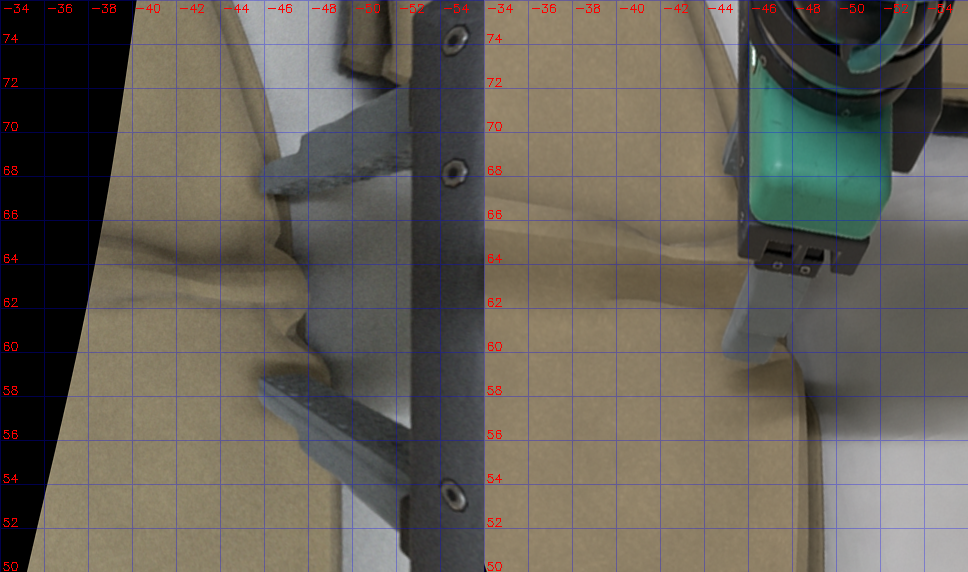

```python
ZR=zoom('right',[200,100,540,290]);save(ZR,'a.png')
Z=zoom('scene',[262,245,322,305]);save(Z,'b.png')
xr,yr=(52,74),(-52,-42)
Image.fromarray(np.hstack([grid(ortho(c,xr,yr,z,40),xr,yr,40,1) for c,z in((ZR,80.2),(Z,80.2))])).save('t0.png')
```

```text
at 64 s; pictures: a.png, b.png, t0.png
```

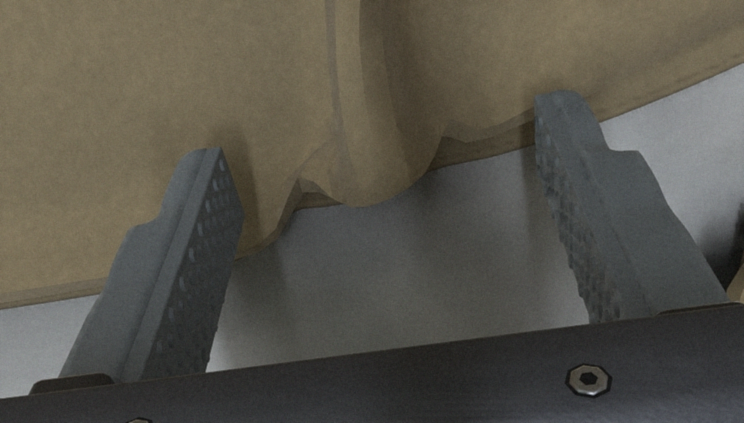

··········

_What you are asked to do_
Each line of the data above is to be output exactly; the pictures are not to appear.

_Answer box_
```python
ZR=zoom('right',[200,100,540,290]);save(ZR,'a.png')
Z=zoom('scene',[262,245,322,305]);save(Z,'b.png')
xr,yr=(52,74),(-52,-42)
Image.fromarray(np.hstack([grid(ortho(c,xr,yr,z,40),xr,yr,40,1) for c,z in((ZR,80.2),(Z,80.2))])).save('t0.png')
```

```text
at 64 s; pictures: a.png, b.png, t0.png
```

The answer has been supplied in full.